In this quick how-to I will guide you through the steps I took in order to automate the certificate renewal process on a Palo Alto Networks Next-generation Firewall using a free trusted Certificate Authority’s(CA) certificates.

Objectives

  • Issue a trusted certificate
  • Automated renewal and deployment of certificates

LetsEncrypt

LetsEncrypt is a free trusted Certificate Authority that uses the ACME protocol to automate the process of verification and certificate issuance.

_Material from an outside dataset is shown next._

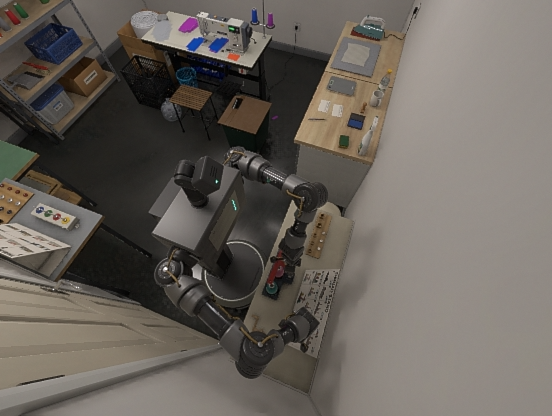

There are a couple ACME clients available to issue certificates. LetsEncrypt suggests using CertBot. At first, I was using CertBot to verify and issue certificates with LetsEncrypt. CertBot ideally runs on the sever that the hostname resolves to and requires port 80 or 443 to be open to receive verification from the ACME servers.

This option didn’t work for me because I can’t run CertBot on the firewall and I didn’t want to leave ports open on my network to a server hosting CertBot.

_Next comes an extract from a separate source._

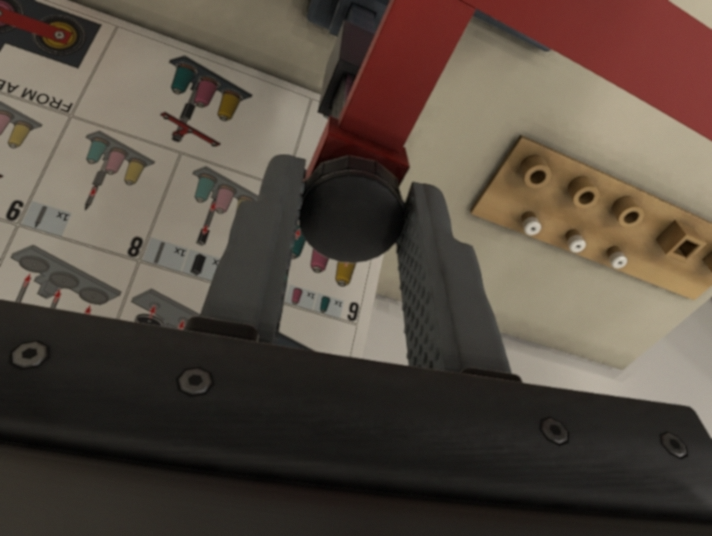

When renewing certificates, I would port forward 80 and allow inbound access to CertBot. Then once I was done I would manually remove the NAT rules, port forwarding policy and firewall rules. This process had to be done every 90 days because LetsEncrypt certs are only valid for 90 days.

There is another client available called acme.sh. This client allows us to automate renewal and I will talk about how it has helped me automate the entire process of renewing and deploying certificates.

Install acme.sh

The acme.sh client is available at:

https://github.com/acmesh-official/acme.sh

Install acme.sh client on a machine behind the firewall. following the install guide documented on the GitHub page. We need to allow the acme.sh client outbound connectivity to the internet to access the ACME servers, your DNS provider, as well as the Firewall/Panorama management interface. Unlike CertBot, this machine does not require inbound connections I’ll explain why in the next section.

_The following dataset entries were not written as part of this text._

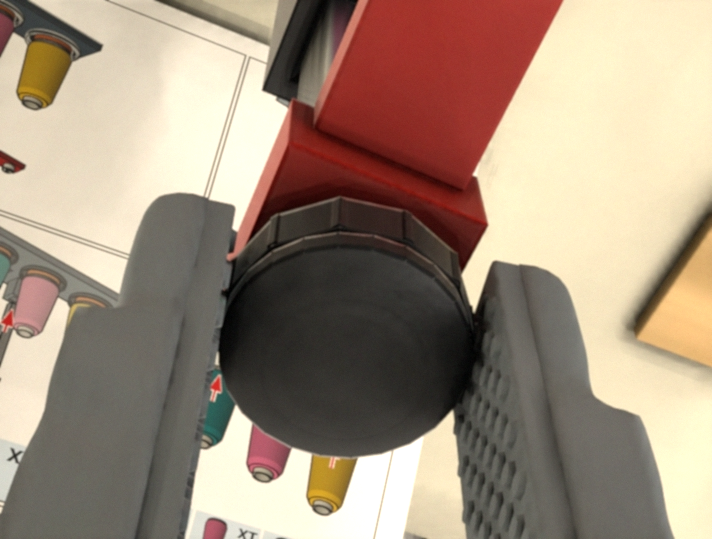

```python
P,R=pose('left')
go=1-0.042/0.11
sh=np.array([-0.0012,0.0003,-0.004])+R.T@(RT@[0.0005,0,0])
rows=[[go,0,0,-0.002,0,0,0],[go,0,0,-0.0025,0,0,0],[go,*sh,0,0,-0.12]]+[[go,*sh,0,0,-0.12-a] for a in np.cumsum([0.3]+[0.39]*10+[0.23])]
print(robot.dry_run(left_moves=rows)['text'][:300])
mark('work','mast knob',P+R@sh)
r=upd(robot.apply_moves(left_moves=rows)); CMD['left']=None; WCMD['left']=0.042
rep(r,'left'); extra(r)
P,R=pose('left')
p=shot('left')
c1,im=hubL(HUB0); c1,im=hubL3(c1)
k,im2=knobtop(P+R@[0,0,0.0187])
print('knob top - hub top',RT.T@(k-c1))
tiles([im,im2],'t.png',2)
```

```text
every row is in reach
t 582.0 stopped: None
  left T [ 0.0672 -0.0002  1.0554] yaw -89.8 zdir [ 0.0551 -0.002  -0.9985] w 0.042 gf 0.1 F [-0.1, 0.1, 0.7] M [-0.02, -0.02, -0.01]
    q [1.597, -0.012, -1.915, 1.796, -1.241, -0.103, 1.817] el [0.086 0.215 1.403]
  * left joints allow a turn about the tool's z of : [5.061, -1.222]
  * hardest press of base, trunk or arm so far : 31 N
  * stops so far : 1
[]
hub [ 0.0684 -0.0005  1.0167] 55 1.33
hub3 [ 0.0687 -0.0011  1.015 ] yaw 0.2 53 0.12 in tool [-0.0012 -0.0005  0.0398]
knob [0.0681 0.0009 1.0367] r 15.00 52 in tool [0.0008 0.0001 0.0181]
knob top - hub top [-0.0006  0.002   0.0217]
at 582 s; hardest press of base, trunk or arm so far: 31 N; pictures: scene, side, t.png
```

There are several methods to installing acme.sh I used the install from git option.

git clone https://github.com/acmesh-official/acme.sh.git
cd ./acme.sh
./acme.sh --install

This is what we should see after running the install command.

If you get the error for standalone server mode. You can ignore it, as we don’t plan to use it in standalone mode.

Create Firewall API Administrator

In order to make changes to the Firewall we need to setup an Administrator for the sole purpose of importing certificates and committing.

On PAN-OS 9.1 and newer you can create a user with an administrator role that has API access to import and commit. Be sure to remove all the GUI access.

Create an Admin Role Profile with only XML/REST API. We only need “commit”, and “import” permissions.

Device -> Admin Roles: REST API Commit and Import Only

Create a new Administrator and assign the profile we just created to that user.

Device -> Administrator: Assign user to the role we created

On versions prior to PAN-OS 9.1 we will need to provide an administrator with Superuser access because only a Superuser can import a private key in these versions.

Issue Certificate

We don’t want to expose the acme.sh client to the internet. So, I decided to use the DNS API options available from acme.sh. This option allows LetsEncrypt to verify the domain by creating a temporary TXT record on the DNS provider.

I’m using CloudFlare as my DNS provider and CloudFlare DNS is supported by acme.sh client. So, in my case, the acme.sh client requires outbound internet access to connect to the CloudFlare API to verify and issue a cert.

We need to provide the API credentials to make the API call. Follow the documentation on how to include API credentials for your DNS provider:

https://github.com/acmesh-official/acme.sh/wiki/dnsapi

After you have configured the credentials for the DNS provider you can continue with issuing a certificate.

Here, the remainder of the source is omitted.